My name is Heinz Dieterich and I am originally a German citizen. I went to Mexico about 30 years ago; after I studied economics and sociology at Frankfurt with Adorno, Horkheimer and Habermas. The idea to do something about a new civilization arose very early. In fact, once the real socialist states crashed, then we tried to find a new theory and the basic problem was that in economics there were no audacious thinkers who would be willing to go beyond the market economy. And then, Arno Peters showed up, a real extraordinary genius at Bremen University. He had been working on various theories and when we got together, we joined our efforts. Then, the new theory and the so-called Bremen school took off.
We know from science that there’s nothing in the universe that is not a movement; that is not moving. Movement means change and change means transformation. So the question not really is if anything changes; but its productive cycles: When does it get into existence? What are the stages of development? When does it perish? So that’s the question about bourgeois society, as it was about slavery, for example. I’ve come to the conclusion in my studies that the basic bourgeois institutions, underpinnings, are not able to resolve the major problems mankind faces today; unemployment, destruction of the environment and so on. So then, if that is a sign that bourgeois civilization is getting closer to the end of its productive cycle, that it will perish. Then the question is: What comes after it?
The basic premise of my book [Der Sozialismus des 21. Jahrhunderts – Wirtschaft, Gesellschaft und Demokratie nach dem globalen Kapitalismus] is that you need to have certain objective conditions to have democracy; you cannot have democracy, just as a wish, and impose it on any objective world scenery or acting. First of all, there has to be a certain level of material well being, you need a certain quality of life. That implies that you can have a very extensive educational system, which is open and free for all, and then of course you must have the willingness in the people to have a democratic society instead of, let’s say, a theocratic society. At the end, you need an economy that sets you free from unnecessary work so that you have time to participate in public affairs. I think these conditions have been reached today so that the authoritarian development of social democracy and historic socialism in eastern Europe was a phenomena much do to the circumstances of the World Wars, the Second World War and then of the Cold War and that there’s no need to have that once again. You cannot substitute democratic participation by the rule of surrogate force, the Communist Party in that case, neither, of course, of a capitalist elite, and, neither, of course, of a state bureaucracy. So, I think we’ve all learned from these things. The objective conditions are much more prone to a real participatory democracy. I think there’s never been a better chance to have a real direct democracy than we do have today.

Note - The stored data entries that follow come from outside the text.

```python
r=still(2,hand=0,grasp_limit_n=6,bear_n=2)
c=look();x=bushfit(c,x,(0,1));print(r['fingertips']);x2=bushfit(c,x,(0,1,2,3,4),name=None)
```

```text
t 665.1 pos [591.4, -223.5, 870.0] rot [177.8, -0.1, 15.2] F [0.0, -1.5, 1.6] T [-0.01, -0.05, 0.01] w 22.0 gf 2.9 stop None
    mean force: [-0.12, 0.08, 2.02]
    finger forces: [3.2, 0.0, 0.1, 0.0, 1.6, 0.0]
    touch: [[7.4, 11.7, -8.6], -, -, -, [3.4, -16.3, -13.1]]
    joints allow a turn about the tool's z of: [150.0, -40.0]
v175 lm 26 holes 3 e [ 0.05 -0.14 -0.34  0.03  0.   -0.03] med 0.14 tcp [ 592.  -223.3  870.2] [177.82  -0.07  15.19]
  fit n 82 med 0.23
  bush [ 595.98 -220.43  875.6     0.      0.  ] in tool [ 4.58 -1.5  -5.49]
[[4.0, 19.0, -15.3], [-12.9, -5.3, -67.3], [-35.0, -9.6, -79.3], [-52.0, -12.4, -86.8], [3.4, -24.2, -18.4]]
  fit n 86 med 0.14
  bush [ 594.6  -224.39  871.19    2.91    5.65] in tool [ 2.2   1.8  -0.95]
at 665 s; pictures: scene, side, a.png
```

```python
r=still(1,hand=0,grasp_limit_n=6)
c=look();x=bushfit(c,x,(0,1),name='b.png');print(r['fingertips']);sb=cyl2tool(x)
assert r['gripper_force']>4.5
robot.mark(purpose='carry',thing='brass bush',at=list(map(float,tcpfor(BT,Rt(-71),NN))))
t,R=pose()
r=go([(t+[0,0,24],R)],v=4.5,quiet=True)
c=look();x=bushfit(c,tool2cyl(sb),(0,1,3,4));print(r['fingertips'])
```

Well, of course, the new society, the new civilization in its transition phase has to be different because conditions in Africa are very different to Latin America and to those in Asia. Those in Asia are much different to those of Europe. But, I think the basic institutions of transitions are quite clear; if you want to have a new civilization, you need a new economy qualitatively different. The market economy which you have today, which is in its capitalist phase, has been around for about 5,000 years and now it’s totalitarian, it’s absolutely dominant. But if you want to get to a post-capitalist society, then you will need a post-capitalist economy. That means you have to finish a market economy.
Now what’s the basic point? It’s not any more what was thought in the 20s and in the 30s, just by removing private productive enterprise and property you would automatically land in socialism. We know today that this is simplification of the problem. And we don’t think that building cooperatives, for example, which are now very common – being built in Venezuela – will take you to socialism either. What then is a socialist economy? I think that the principle chain of exploitation and command in a market economy, which is property and price formation, which leads you to the appropriation of the surplus by the owner of the means of production, that that chain has to be broken.
I think that the decisive element is that you have to redefine the concept of exploitation. Exploitation does not necessarily mean that you are the owner of the means of production. If that was case, then a manager, for example, in a transnational corporation or a bank or whatever, who is not the owner of the bank, will not be an exploiter, even though he makes 10 million dollars a year, for example. Arno Peters came up with a quite sophisticated and intelligent definition. He said exploitation is whenever a member of society takes more out of the general social richness, which has been built up and produced in a year, if he takes out more than what he puts into it.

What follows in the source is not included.